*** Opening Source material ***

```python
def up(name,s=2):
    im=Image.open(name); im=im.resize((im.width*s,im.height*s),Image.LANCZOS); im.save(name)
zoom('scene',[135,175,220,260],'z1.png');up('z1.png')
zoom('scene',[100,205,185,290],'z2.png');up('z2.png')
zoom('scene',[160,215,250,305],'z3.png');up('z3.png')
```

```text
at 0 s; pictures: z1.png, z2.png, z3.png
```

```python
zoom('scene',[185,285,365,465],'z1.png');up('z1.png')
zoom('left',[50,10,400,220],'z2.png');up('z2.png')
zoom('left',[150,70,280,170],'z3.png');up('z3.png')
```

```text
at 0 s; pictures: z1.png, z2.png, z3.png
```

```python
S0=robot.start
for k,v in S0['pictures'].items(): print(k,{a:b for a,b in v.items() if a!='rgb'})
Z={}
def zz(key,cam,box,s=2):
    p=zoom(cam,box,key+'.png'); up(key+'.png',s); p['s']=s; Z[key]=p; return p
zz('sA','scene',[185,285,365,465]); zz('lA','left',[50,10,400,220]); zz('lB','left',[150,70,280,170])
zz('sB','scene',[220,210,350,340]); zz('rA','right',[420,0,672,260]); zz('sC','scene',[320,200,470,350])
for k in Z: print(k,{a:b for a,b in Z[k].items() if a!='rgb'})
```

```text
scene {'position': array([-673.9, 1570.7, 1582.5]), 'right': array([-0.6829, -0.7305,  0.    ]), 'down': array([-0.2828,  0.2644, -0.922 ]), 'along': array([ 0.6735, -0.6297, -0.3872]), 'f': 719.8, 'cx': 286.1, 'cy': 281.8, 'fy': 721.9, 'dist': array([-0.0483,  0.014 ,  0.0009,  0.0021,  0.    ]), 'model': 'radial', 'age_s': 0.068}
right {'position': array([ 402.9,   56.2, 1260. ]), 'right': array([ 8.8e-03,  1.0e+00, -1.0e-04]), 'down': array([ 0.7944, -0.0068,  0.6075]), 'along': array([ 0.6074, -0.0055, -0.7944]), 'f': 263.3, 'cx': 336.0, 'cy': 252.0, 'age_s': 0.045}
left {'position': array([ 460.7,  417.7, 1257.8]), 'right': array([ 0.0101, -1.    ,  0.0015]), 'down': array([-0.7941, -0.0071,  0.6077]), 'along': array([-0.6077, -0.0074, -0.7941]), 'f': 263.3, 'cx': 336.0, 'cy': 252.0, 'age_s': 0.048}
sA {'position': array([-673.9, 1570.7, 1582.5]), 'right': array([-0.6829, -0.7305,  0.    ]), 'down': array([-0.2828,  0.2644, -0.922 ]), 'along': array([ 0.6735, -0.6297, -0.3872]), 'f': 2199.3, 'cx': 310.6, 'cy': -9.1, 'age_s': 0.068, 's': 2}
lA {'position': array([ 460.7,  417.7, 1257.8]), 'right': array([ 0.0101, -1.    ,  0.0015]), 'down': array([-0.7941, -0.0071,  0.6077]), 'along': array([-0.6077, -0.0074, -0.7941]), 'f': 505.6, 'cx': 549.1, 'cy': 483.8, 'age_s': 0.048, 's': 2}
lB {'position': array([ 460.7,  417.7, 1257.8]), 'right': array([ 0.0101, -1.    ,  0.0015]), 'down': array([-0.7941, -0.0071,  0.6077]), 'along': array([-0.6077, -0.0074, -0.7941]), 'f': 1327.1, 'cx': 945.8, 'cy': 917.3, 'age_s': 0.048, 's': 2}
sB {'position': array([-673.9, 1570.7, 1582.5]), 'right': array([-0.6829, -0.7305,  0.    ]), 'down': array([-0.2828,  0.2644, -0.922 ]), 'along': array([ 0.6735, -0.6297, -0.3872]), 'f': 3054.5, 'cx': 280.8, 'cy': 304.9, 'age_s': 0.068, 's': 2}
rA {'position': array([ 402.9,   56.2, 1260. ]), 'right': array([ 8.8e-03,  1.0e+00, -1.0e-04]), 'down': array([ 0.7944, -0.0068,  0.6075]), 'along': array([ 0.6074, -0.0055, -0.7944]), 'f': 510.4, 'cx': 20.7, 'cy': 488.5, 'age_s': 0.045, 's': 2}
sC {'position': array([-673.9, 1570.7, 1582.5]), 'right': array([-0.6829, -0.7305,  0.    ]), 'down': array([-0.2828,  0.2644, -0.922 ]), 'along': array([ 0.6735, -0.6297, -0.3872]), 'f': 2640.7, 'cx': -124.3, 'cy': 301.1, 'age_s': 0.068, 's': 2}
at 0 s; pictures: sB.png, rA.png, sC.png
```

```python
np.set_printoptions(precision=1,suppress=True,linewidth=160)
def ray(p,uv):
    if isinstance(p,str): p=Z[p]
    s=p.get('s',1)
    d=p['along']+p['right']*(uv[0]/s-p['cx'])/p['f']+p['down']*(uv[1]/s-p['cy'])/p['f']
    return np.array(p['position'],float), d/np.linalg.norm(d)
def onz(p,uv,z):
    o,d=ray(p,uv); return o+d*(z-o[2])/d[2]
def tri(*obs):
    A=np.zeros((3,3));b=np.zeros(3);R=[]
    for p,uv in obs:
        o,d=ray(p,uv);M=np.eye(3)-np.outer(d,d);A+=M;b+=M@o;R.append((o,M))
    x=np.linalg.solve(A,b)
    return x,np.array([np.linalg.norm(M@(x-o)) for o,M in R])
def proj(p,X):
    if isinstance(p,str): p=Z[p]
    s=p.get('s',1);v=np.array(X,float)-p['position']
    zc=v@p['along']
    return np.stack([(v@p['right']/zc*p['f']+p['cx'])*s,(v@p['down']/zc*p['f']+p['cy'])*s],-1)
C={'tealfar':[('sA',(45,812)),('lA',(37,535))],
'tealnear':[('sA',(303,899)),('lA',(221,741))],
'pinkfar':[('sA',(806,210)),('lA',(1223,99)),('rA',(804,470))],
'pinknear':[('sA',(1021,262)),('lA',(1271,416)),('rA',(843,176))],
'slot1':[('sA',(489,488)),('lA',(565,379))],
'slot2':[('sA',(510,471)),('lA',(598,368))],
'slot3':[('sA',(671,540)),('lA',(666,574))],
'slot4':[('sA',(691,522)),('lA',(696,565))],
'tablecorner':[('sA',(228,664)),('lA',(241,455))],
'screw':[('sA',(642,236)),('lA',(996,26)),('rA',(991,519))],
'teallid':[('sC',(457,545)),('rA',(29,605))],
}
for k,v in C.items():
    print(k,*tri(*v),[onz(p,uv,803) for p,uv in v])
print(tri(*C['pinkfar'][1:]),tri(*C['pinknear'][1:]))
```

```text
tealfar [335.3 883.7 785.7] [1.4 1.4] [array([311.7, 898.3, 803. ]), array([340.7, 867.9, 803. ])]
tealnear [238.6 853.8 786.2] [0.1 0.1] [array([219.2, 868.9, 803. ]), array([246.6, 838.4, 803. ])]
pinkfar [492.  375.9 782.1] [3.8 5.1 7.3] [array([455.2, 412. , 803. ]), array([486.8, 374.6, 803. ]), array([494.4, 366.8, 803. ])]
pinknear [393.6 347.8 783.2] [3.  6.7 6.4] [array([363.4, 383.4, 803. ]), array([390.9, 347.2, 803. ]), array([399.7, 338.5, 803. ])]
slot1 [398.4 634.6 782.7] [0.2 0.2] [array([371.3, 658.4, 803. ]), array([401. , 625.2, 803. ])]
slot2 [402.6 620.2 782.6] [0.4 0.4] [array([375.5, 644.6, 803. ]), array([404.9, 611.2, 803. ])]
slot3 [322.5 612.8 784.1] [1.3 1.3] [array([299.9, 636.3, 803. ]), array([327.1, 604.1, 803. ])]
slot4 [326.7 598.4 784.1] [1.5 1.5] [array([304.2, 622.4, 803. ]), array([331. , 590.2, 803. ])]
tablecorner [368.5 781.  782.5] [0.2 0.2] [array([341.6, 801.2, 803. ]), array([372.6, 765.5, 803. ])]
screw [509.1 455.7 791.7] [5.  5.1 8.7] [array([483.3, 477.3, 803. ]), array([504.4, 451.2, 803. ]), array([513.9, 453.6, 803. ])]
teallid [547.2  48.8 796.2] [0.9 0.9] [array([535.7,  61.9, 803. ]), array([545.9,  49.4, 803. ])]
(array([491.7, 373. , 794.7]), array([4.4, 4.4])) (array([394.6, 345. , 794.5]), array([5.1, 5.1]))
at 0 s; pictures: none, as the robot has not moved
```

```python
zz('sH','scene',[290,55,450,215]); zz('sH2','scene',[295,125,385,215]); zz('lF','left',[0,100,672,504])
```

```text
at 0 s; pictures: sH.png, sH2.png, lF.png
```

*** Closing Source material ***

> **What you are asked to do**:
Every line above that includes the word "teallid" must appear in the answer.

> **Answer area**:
'teallid':[('sC',(457,545)),('rA',(29,605))],
teallid [547.2  48.8 796.2] [0.9 0.9] [array([535.7,  61.9, 803. ]), array([545.9,  49.4, 803. ])]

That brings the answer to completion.